Mas esta não é a única festa que se realiza ma capela. Importante também é a que se faz no primeiro domingo de Julho em louvor do próprio Senhor Jesus da Boa-vista, cuja imagem ocupa o lugar de honra, se assim se pode dizer, do altar principal da capela. Também esta imagem tem uma história. Foi seu autor o escultor portuense Manuel Soares de Oliveira, que um dia fez a promessa de esculpir uma imagem do Senhor Jesus da Boa-vista, em tamanho natural, que ofereceria à capela se ficasse livre do serviço militar. Assim aconteceu e o artista cumpriu a promessa.


Durante o Cerco (1832/1833) foi construída uma linha de defesa do Porto que, nesta zona da cidade, passava junto da capela do Senhor Jesus da Boa-vista. Por causa disso, o pequeno templo foi muito danificado pelos obuses que a atingiram durante os renhidos combates que se travaram no alto do penhasco do Fojo. O sitio era privilegiado porque dele era impossível atingir a sempre muito movimentada estrada de Valongo.
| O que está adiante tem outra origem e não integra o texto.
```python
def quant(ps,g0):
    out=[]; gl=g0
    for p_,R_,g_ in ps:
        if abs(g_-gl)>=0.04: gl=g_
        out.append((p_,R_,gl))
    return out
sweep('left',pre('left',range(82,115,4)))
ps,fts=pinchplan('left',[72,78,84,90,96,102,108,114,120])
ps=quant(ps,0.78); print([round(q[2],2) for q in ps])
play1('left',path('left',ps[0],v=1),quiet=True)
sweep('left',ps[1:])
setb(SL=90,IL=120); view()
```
A ampliação da capela feita em 1864 teve, também, entre outros, o objetivo de reparar as mazelas causadas pela guerra civil que opôs as tropas de D. Miguel ao exército de D. Pedro IV.


O sítio onde agora corre a Avenida Fernão de Magalhães, antes da abertura das artérias circundantes e da construção de enormes edifícios, chamava-se simplesmente Montebelo. A Rua do Amparo (evocação a Nossa Senhora do Amparo?) era, antigamente, a Viela da Palha. E havia o lugar de Goelas de Pau, com seu belo mirante, onde também se travaram combates durante a segunda invasão francesa e no tempo do Cerco. O Governo português comprou esta propriedade em 1892 e, sete anos depois, por ocasião de uma epidemia que assolou a cidade, chamada a peste bubónica, construiu-se ali um hospital para tratamento dos pestíferos. O Hospital Joaquim Urbano.